Yeah, because forcing two women who have never met before to marry because you want to have claim over both of them is perfect.




How did she 'force' them to marry? She proposed. Later, we see that Knockout accepted.



How did she 'force' anyone?



Knockout. And did Liana?


Either Scandal forced (yes, you can force someone out of manipulation or simply unknowing, dumb love pressure) both women to marry each other along with her without letting them get to know each other first, or Liana got shoved to the side in favor of Scandal's resurrected flame.


Even the idea of Scandal having the gol to propose like an idiot to both women right after a large traumatic event, and not suggesting a dating period first, or hell, a get-to-know-you session, befuddles me. Had I been Liana, I would have told Scandal to go have fun with her old girlfriend, who she obviously still has feelings for, seeing as she went to hell and back to get her, and shove it.


I have no issue with three-way relationships. Everyone can love each other equally, and the relationship can blossom into a beautiful thing, but you can't have one woman, because she feels like it, decide to marry two women who don't know each other because throughout the entire arc she's been an indecisive moron.


This ending reeked of last minute shove ins. Either like Simone forgot something, or that she was trying to fit in as much gushy mushy goo goo love as she could before she got cancelled. (See: Why the fuck is Bane falling in love so easily and asking to 'mate'?)


The fact is, the way Scandal acted through the course of the arc, ever since she got the damn card, she doesn't deserve either of them.


Think of it like this: If it was a man how would it look?



The same?  I don't see how gender would have changed this scene at all. I would happily write this scene with dudes.



I didn't 'shove anything in,' as I say, go look, there's foreshadowing for this moment several issues in advance.


And again,  it seems like you are just going by this panel, or maybe this scene. But it's not like we haven't spent a LOT of time on Scandal's two loves. And the story of Liana essentially stops with Scandal's proposal.  Everything else is pure speculation here…which is why I don't understand the point, it's talking about something not at all on the page, not even implied.
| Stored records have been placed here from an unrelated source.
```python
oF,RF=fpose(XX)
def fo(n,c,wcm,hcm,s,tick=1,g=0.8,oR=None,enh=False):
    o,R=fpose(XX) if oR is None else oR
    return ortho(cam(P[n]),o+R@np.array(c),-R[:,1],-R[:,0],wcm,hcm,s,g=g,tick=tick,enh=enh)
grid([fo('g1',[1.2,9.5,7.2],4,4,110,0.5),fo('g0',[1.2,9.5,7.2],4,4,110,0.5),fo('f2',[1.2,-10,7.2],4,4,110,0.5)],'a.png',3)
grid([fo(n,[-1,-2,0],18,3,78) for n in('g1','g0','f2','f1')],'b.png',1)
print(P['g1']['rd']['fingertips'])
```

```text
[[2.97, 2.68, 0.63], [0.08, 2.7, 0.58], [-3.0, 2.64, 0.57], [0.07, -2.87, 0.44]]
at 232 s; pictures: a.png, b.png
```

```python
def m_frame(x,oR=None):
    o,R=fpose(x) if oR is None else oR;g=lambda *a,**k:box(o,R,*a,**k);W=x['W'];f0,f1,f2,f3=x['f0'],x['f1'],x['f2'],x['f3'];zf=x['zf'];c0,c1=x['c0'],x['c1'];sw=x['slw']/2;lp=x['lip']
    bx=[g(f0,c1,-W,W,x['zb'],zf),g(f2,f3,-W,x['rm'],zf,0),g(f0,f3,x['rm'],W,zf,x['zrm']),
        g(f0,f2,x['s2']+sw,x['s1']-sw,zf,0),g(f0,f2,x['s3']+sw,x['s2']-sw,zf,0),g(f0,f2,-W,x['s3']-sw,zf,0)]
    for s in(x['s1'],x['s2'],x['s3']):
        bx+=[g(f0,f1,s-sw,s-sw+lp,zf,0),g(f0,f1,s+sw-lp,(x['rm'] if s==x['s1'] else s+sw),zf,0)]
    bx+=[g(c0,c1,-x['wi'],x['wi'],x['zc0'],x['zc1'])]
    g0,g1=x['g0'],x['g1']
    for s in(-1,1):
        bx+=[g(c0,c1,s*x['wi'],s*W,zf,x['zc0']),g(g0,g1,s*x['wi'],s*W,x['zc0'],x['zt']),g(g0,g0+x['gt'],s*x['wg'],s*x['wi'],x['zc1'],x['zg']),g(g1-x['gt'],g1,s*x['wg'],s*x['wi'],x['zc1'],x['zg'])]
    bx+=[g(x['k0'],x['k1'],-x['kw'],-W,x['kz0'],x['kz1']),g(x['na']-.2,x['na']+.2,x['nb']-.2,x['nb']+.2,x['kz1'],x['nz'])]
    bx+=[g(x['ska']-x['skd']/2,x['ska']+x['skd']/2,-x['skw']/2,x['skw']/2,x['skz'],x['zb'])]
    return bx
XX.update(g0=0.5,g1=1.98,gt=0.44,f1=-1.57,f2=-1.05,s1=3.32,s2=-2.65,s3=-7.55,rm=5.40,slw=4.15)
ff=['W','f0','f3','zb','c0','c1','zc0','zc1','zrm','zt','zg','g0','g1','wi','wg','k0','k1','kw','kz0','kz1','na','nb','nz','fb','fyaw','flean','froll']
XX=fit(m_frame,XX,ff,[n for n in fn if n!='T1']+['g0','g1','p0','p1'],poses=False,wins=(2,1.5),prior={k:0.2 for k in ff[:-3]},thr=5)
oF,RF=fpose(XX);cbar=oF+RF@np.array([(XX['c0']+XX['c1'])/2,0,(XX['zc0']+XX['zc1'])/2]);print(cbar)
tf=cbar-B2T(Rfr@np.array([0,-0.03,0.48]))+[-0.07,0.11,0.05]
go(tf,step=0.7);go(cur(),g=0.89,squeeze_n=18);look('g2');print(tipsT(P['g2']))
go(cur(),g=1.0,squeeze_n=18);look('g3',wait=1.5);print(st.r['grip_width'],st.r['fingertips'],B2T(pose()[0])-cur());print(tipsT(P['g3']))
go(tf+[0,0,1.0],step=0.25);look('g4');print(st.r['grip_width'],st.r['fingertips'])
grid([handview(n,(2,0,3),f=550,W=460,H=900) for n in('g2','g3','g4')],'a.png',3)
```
Look, there's a deliberate structure to the entire series and an ending I always knew we would get to. It's not 'mushy mushy love' stuff…for one, who said Bane was in love? Right to his very last time seeing Spencer, he doesn't mention anything about love, barely understands the concept at all. He says the noises she makes bring up a protective reflex, and that's dangerous. Is that really love?


Here's the structure: Team of hopeless losers consistently find that the world says it has no place for them, no room at all. Citizens hate and fear them, heroes brutalize them, other villains mock and attack them. They lose most fights, they turn on each other routinely.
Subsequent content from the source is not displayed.